LUNA Chix

LUNA Chix
Technologically challenged at times.

Monday, September 24, 2012

Smaller tatas part 1

Year:  1979  Ten-year-old me suddenly sprouts to adult height and has a C cup in fifth grade.  Yeah, that was fun.

Year:  1991.  Underwent the full prep for a breast reduction surgery, even had the surgery scheduled.  Went in for a final appointment and had another look at the surgeon's before and after book.  Decided that I wasn't really a fan of the after shots of many of the boobs.  Cancelled surgery.  Plus, I thought maybe I'd someday have kids (although it was a very distant thought at this point) and maybe I would breastfeed them.

Year:  2003  Baby 1 born, nursed 2.5 years and in early 2005 got pregnant again.

Year:  2005  Baby 2 born, nursed 2.5 years.

Year:  2008  Visit to plastic surgeon about a breast reduction, having lost 50 pounds and started being really active with running, triathlons etc.  Insurance denied it based on my BMI (the BMI formula does not account for frame size or muscle, so according to them I was just an obese person seeking a boob job).  Despite appeal, I was denied.  That particular insurance, United Healthcare, is apparently notorious for rejecting breast reduction surgery claims.  So, I put my plan on the back burner until better health care came along.

Year:  2012  After routine mammogram (all clear!) I saw the surgeon again today.  She didn't remember me right away, but after we talked for a few minutes she did, as we have a mutual friend who actually referred me to her.  Her assistant remembered me right away because of my eyes, which happens a lot.  I digress.

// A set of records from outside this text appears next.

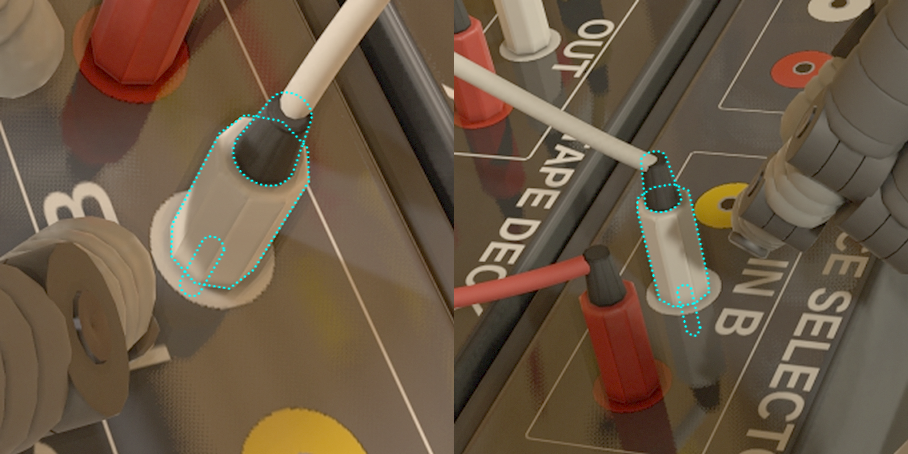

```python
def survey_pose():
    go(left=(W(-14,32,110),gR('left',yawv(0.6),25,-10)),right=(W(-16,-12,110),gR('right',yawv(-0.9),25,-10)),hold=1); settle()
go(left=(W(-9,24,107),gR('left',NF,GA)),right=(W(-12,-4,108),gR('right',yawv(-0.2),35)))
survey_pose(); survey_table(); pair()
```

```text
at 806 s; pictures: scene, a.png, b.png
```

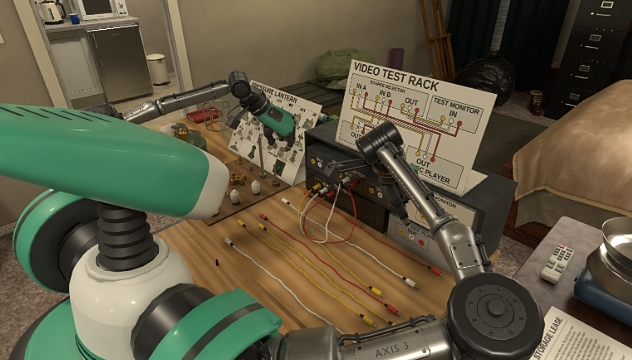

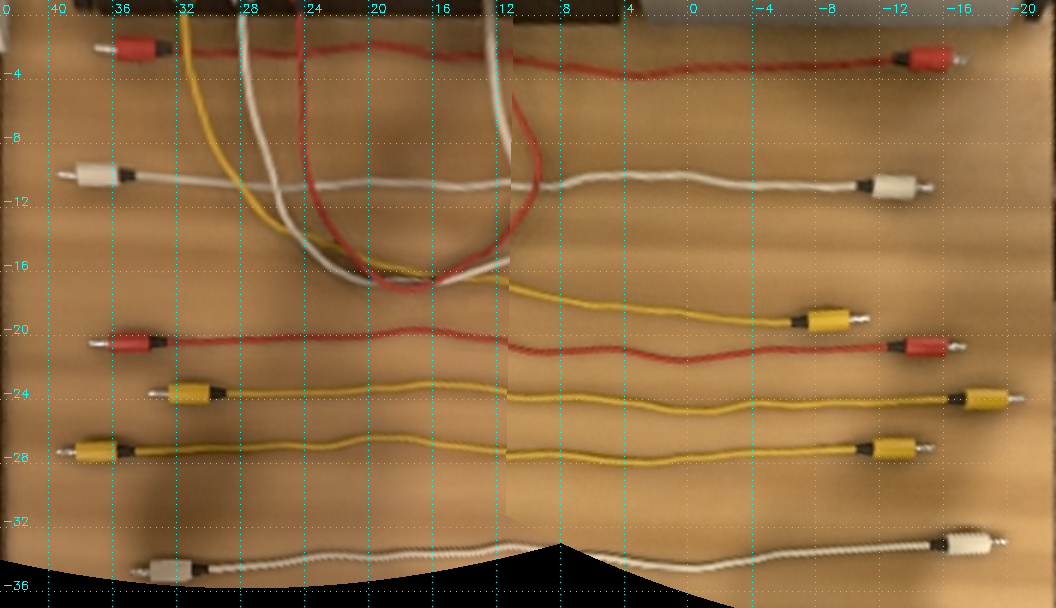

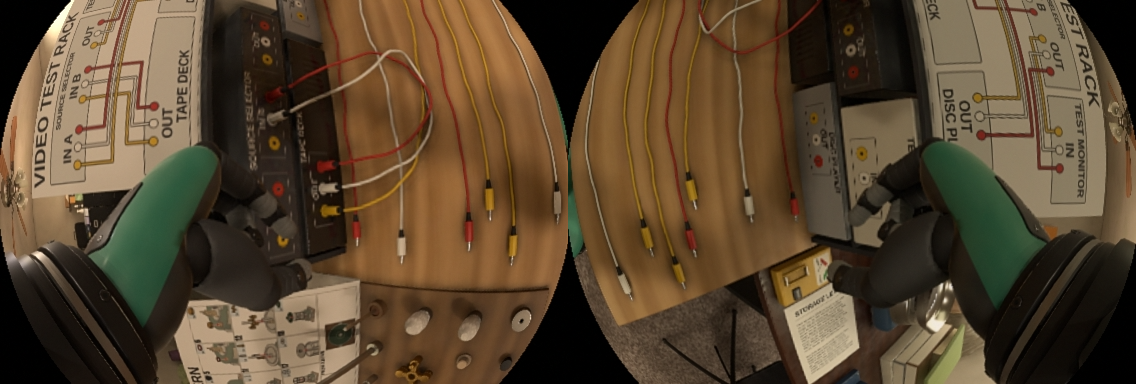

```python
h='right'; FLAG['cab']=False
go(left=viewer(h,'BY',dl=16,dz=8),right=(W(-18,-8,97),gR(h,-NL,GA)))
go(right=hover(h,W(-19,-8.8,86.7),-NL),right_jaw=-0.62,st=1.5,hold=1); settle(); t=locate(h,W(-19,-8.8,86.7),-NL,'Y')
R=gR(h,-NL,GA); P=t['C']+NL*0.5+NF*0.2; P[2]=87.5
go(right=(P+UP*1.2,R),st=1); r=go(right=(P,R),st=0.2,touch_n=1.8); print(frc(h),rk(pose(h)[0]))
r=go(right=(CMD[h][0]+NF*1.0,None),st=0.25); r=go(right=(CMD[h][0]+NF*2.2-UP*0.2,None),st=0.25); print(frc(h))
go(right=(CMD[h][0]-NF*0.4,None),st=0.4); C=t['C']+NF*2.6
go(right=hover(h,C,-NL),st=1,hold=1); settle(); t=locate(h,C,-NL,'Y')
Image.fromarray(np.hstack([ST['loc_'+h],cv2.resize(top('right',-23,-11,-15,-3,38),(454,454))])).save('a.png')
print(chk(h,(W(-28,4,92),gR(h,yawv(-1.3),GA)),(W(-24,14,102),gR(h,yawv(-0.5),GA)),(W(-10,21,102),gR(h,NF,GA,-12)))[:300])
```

Today's appointment was different than four years ago.  I've dropped more weight and look smaller overall, I think, which helps my case.  I am still scale-heavy and there are still the charts that insurance uses to determine if it is medically necessary.  But she said something to me that made me start crying right there in her office, naked from the waist up.  "You have no idea how much better your life will be after this surgery."  She said I was a great candidate and after a round of the horrifying standagainstthebluewallateveryangle photos, she said she was off to write a very compelling letter to the insurance company on my behalf.  So, with that, in four to six weeks I will find out whether they approve or deny my reduction....and if they deny, the assistant is going to help me write a letter to start an appeal process that will hopefully work.  It's a scary thought to undergo major surgery, but I have so much discomfort, and lately I am getting open wounds and scars almost every time I run, that I want to be done with this and feel good about my body for once.  I know that the surgery scars may be bad...but emotionally I am so beaten down from dealing with this for my entire life that I need to do this to move forward for myself.  I told the assistant that I know it is a first world problem, and that I am so fortunate that I am not there having a consult about a mastectomy or something.  But the pain I have dealt with since my early development at the age of ten has been increasingly terrible, and finally I feel like I am on the right track.  The surgeon said she'd done hundreds of reductions since I was last in, and was excited that she could make me so much more comfortable and happy.  She was truly excited to share her plan with me.  I just want to cry and cry about this, happy tears....it's so hard to talk about.  Everyone has always focused on me and my breasts, I know that's how I am described "you know, the one with the huge tits" has been said a zillion times....all my flat chested friends always joke that they want me to share mine with them....oh, I wish I could.  I can only imagine a world where I can run in one bra, find bras to wear that aren't $80 and look like granny bras, where I can lay flat on my stomach in yoga or do the plow without suffocating myself with my breasts, where shirts will always button....I am so hopeful.      Let's hope I have good news to report about this before too long......

1 comment:

  1. This is huge Leslie! I am excited for you to be on the track you want to be. Good luck and keep me posted!